Today, we don’t observe mythological doctrines, yet we still contend with the question of how to deal with failure, and it is helpful to draw a distinction between failure in performance and failure in character. The lesson of the Bushido myth suggests we pay close attention to the nature of failure’s causes; while failure in performance can certainly result from failure in personal character, it is not always the root cause. At the same time, it should remain among the suspects. Misattribution of the causes lead to future failures, so success requires honest intellectual rigor. When failure occurs, consequences certainly follow and must be accepted. Those consequences may be dire, but they should never be so extreme that they are fatal to our learning. Any intellectual, emotional or actual version of Harakiri upon failure distracts us from determining if such a causal relationship truly exists and how it can be fixed.

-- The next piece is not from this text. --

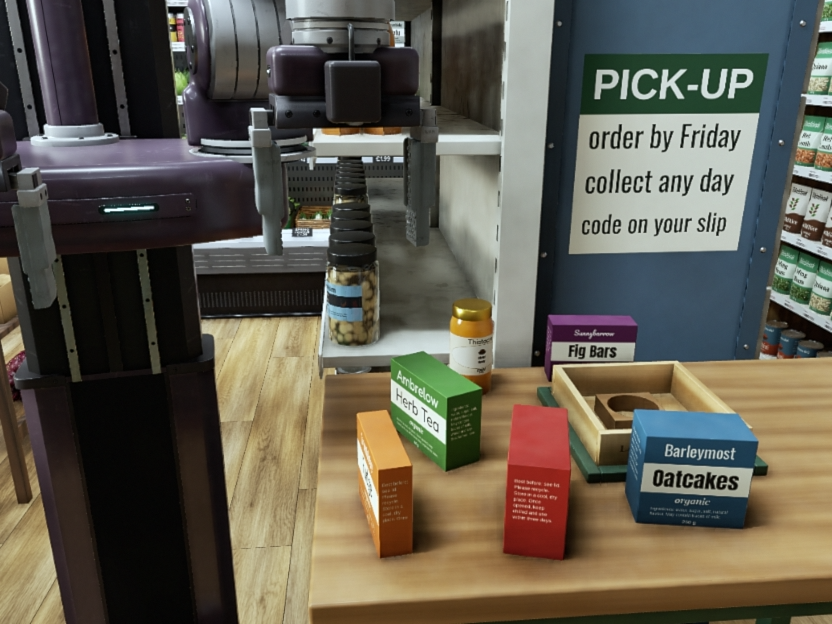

As it was for the Imperial Japanese military, proof of character can be found in real-world performance. Yet an idealized form of character that looks good on paper is no substitute for results in the field. Positive results are the product of years of learning, trial and error, and observation. Failure is an important part of that process because it draws our attention to lessons we must learn. If we abort the learning process, we disrupt and limit performance. If our intention is to perform well, whatever the context, learning from failure becomes a paramount virtue. Dealing with small failures as they occur can also prevent much larger failures down the road. The practice of ignoring or forgetting performance failure invites catastrophe and erodes personal character.

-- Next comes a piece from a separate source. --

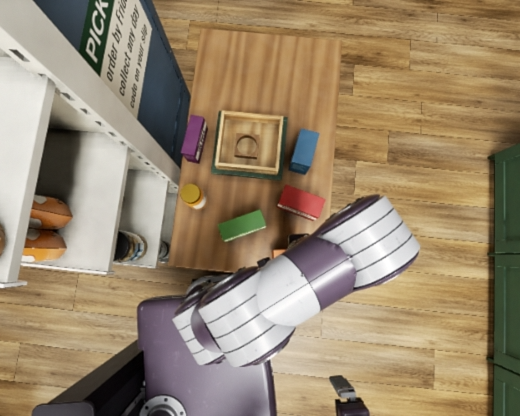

Character failures can be just as catastrophic and yet are far more insidious. Lapses in integrity, stewardship and other elements of personal character are hard-to-see and hard-to-admit root causes of failure. While these kinds of failures are hard to confront, even world-class performance cannot overcome uncorrected character flaws. We must consider character implications in every failure and do our best to fix any errors we find. Shouldn’t we expect such errors? The truth is that all men are corruptible. Good character is the exception to humanity’s rule. None of us can expect personal perfection. If we intend to improve upon that condition, it is important to admit the truth and realize that we commit ourselves to high moral standards in opposition to our own nature. That is not to suggest we should tolerate such failures. Tools do exist that help us to achieve excellent character in our lives; but lofty idealism, unrealistic expectations and mythic notions are not among them. Accountability, transparency and authenticity are far more valuable and effective for this purpose, and with them our character can improve even in the midst of failure.
As leaders, we must contend with the reality that failure both reveals and impacts our character. Self-destruction cannot restore lost honor, but the self-awareness failure produces can help us improve our character, developing honorable virtues like humility and perseverance. The best leaders are not those who never fail, but rather those who perform and deliver despite many failures. While Samurai folklore may have us believe that the only virtue in failure is in the Harakiri, the truth is the opposite. Failure has value not in the termination of thinking, but in the inspiration of thinking, and the latter is the beginning of honorable failure.